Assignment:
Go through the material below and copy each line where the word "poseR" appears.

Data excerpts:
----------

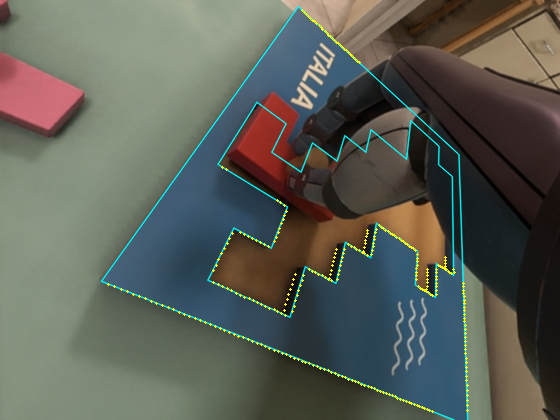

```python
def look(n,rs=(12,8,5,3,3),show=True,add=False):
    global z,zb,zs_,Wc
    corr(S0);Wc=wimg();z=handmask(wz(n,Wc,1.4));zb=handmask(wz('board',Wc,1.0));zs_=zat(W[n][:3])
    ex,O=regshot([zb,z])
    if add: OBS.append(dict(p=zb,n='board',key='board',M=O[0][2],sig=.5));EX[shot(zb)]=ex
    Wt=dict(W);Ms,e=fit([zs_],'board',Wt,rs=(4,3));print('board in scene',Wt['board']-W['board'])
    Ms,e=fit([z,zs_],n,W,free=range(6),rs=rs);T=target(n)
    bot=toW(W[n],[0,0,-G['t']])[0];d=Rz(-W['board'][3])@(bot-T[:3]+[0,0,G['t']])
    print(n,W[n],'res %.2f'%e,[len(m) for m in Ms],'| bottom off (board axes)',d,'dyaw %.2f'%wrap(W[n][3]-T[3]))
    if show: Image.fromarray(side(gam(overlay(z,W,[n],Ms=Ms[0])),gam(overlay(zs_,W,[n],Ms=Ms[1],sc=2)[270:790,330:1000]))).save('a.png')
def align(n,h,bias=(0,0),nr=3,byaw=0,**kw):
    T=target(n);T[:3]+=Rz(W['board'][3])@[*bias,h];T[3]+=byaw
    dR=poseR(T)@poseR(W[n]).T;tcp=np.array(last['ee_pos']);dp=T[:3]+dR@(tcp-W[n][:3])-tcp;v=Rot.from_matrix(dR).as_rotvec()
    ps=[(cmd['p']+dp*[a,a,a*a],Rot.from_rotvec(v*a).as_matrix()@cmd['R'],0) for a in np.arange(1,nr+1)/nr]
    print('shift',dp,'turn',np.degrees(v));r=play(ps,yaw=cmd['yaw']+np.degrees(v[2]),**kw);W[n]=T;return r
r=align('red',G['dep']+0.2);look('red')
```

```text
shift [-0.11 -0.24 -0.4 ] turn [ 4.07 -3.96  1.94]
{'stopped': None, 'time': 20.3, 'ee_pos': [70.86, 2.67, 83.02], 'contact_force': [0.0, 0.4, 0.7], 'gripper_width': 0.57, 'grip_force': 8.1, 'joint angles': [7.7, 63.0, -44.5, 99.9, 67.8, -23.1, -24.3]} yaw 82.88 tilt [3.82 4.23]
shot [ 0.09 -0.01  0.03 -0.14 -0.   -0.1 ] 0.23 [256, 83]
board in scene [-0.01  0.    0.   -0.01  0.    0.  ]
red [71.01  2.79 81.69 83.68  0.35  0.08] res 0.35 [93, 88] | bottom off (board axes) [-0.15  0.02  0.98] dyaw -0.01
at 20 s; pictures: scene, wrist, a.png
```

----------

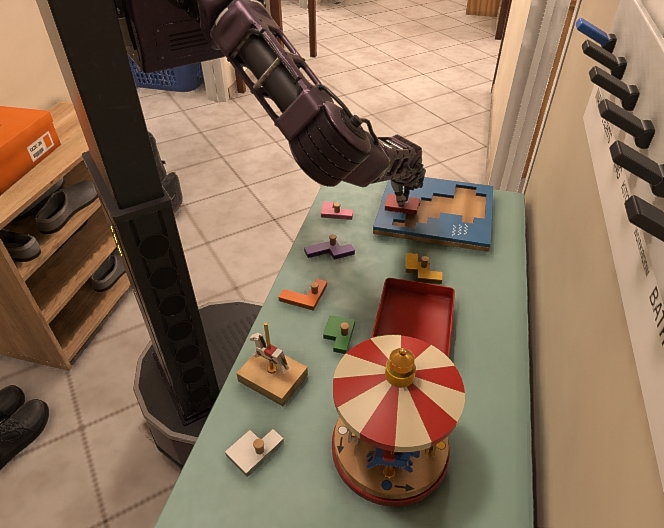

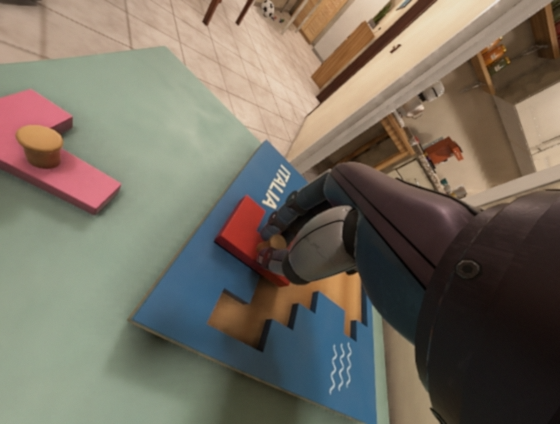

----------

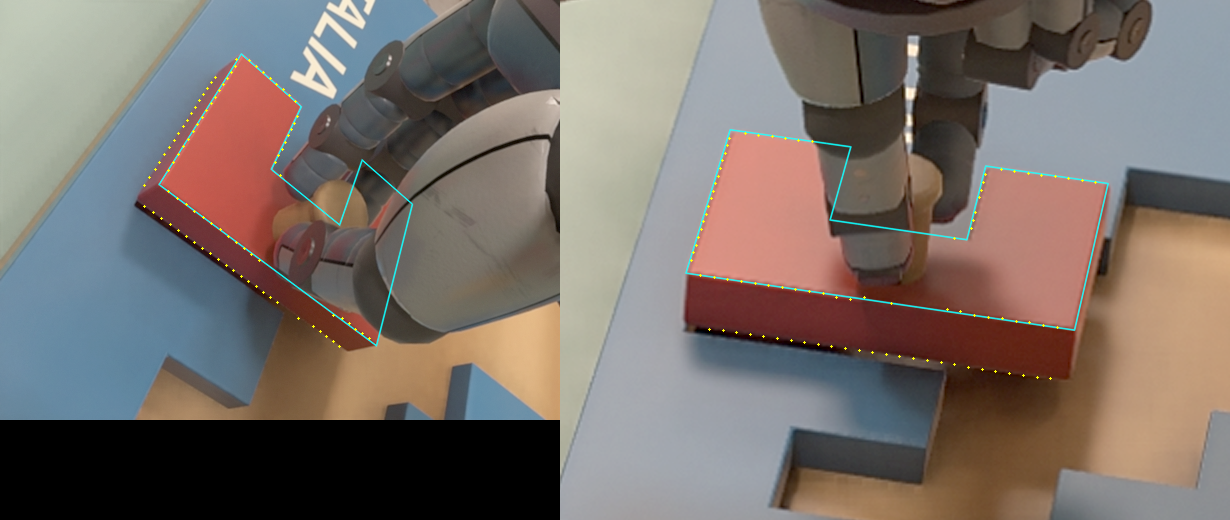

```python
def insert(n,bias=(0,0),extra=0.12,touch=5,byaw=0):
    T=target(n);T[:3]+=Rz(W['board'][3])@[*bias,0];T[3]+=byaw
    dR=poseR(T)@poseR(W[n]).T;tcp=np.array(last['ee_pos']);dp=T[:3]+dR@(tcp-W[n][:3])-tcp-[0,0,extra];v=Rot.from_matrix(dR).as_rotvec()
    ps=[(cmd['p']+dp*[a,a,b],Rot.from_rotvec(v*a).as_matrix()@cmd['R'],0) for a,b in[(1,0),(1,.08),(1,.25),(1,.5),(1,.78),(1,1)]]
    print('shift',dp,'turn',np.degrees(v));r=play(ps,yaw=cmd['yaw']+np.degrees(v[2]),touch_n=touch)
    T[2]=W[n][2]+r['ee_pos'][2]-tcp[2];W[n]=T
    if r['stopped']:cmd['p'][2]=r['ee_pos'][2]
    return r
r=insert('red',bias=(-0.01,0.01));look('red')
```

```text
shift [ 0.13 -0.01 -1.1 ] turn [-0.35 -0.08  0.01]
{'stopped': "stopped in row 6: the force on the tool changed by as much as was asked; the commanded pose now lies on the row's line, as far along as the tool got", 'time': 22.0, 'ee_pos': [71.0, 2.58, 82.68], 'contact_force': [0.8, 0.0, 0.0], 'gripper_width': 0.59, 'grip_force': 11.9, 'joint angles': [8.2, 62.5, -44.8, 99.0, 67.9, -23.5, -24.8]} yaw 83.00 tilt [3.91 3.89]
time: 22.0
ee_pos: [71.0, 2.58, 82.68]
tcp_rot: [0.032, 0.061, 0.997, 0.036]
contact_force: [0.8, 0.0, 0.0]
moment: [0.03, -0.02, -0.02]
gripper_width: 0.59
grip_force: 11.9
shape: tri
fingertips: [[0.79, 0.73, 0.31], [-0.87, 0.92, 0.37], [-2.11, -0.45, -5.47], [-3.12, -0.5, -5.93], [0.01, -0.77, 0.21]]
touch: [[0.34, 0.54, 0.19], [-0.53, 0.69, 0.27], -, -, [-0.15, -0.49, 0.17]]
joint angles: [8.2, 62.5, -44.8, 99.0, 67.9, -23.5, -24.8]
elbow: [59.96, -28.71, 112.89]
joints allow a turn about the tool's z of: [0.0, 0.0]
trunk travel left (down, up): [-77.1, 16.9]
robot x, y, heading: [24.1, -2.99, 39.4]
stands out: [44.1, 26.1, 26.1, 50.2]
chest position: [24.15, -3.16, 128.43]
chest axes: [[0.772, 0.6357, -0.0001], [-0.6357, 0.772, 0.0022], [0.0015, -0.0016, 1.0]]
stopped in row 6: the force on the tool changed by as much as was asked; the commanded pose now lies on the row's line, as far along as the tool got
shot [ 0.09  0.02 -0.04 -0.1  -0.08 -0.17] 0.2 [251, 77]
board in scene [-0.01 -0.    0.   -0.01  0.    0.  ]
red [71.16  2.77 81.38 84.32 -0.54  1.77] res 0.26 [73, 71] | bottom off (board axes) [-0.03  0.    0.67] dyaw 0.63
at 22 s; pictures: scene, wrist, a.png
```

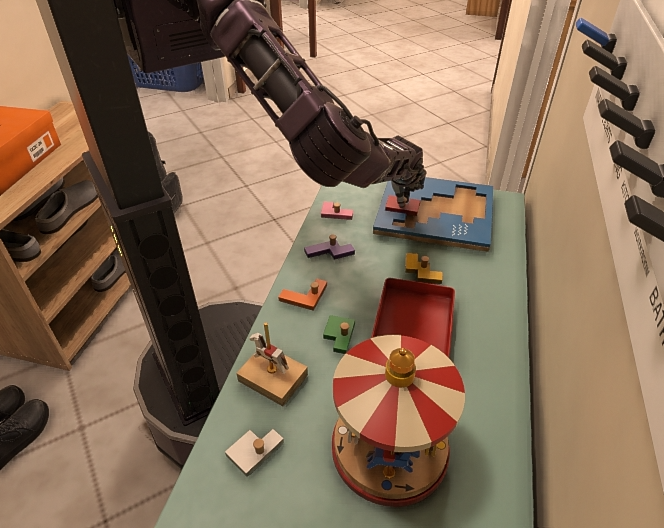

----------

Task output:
    dR=poseR(T)@poseR(W[n]).T;tcp=np.array(last['ee_pos']);dp=T[:3]+dR@(tcp-W[n][:3])-tcp;v=Rot.from_matrix(dR).as_rotvec()
    dR=poseR(T)@poseR(W[n]).T;tcp=np.array(last['ee_pos']);dp=T[:3]+dR@(tcp-W[n][:3])-tcp-[0,0,extra];v=Rot.from_matrix(dR).as_rotvec()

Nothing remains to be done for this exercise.